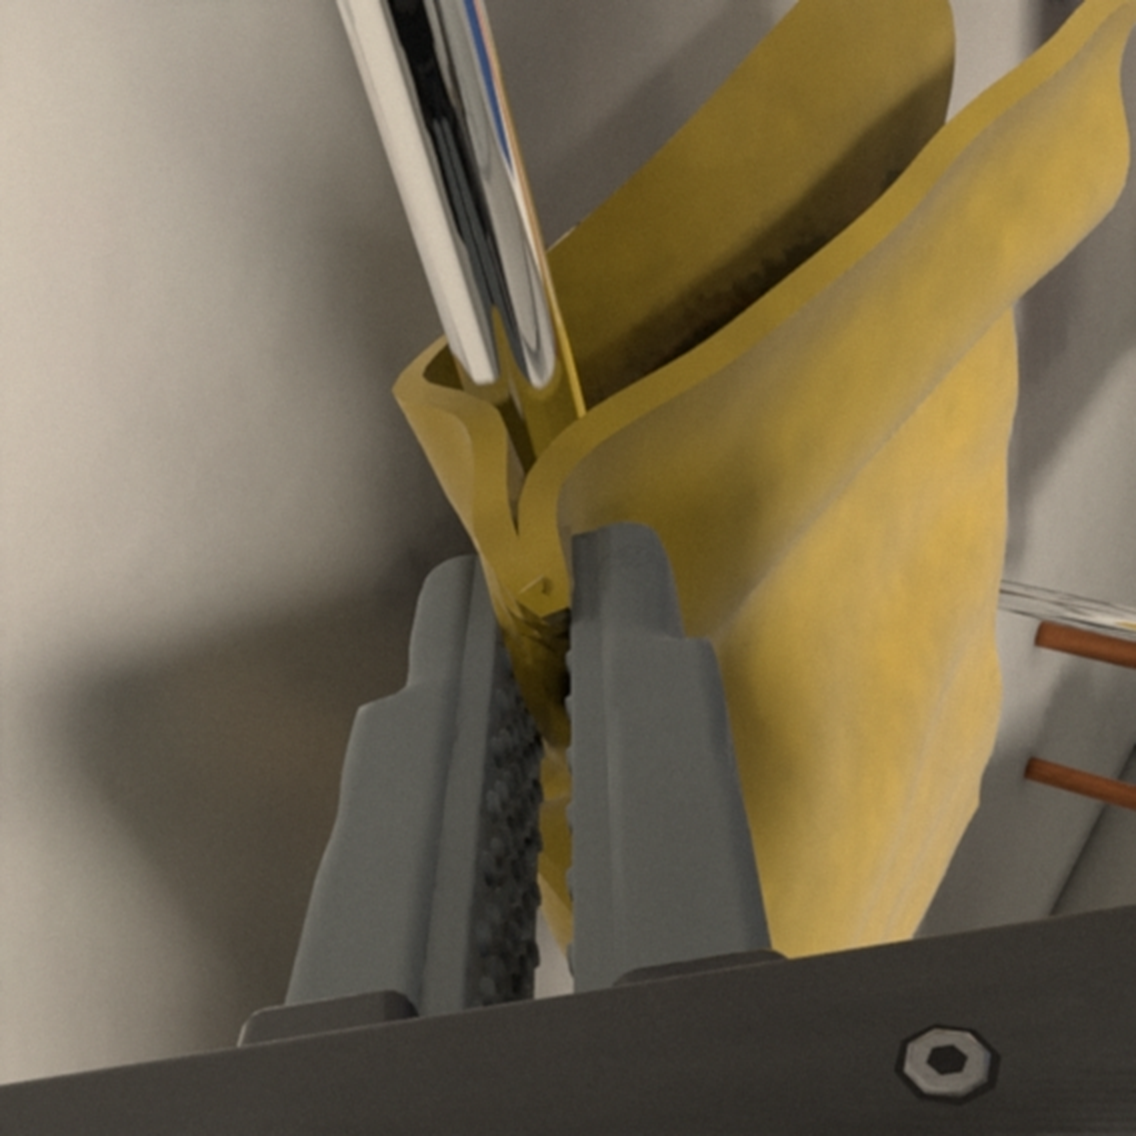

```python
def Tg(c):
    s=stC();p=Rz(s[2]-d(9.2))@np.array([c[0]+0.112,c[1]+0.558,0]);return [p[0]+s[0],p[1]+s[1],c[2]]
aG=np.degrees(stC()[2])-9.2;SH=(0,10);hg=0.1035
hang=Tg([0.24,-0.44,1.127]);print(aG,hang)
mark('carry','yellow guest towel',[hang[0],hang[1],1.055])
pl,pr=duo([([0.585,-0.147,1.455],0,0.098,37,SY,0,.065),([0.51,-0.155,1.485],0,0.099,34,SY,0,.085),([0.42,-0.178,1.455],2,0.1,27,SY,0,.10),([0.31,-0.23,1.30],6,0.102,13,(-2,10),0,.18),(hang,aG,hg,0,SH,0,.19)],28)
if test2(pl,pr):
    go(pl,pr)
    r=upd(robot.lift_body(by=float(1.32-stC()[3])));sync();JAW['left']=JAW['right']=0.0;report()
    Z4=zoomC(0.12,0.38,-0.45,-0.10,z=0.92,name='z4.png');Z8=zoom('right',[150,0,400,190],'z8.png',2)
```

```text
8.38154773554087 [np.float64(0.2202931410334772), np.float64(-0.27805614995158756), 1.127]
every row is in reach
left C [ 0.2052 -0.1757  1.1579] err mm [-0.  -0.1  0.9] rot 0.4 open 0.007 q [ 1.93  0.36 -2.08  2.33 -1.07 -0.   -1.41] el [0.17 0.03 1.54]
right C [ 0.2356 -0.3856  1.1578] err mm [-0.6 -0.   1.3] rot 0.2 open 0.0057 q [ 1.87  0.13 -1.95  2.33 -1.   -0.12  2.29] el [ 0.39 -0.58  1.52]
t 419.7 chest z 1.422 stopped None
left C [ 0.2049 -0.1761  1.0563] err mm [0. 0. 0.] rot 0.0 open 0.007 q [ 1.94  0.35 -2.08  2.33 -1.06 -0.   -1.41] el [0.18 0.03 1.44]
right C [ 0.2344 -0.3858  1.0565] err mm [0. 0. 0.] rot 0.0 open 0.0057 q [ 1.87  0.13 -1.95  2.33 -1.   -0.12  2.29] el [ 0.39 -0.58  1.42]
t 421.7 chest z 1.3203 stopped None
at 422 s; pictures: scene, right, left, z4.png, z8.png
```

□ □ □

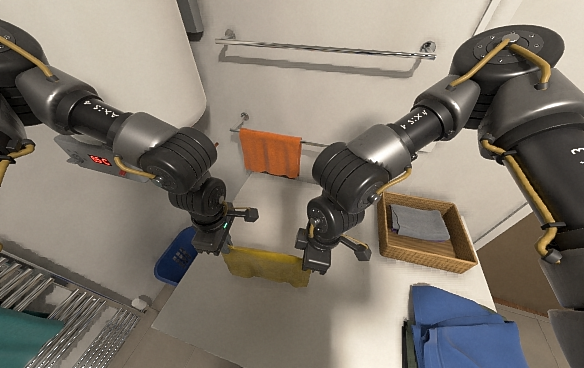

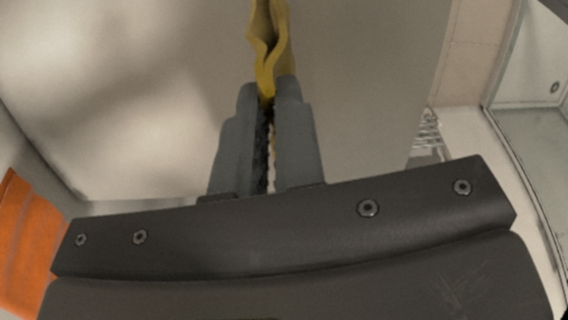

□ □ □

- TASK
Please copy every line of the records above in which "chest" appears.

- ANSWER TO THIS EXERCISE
t 419.7 chest z 1.422 stopped None
t 421.7 chest z 1.3203 stopped None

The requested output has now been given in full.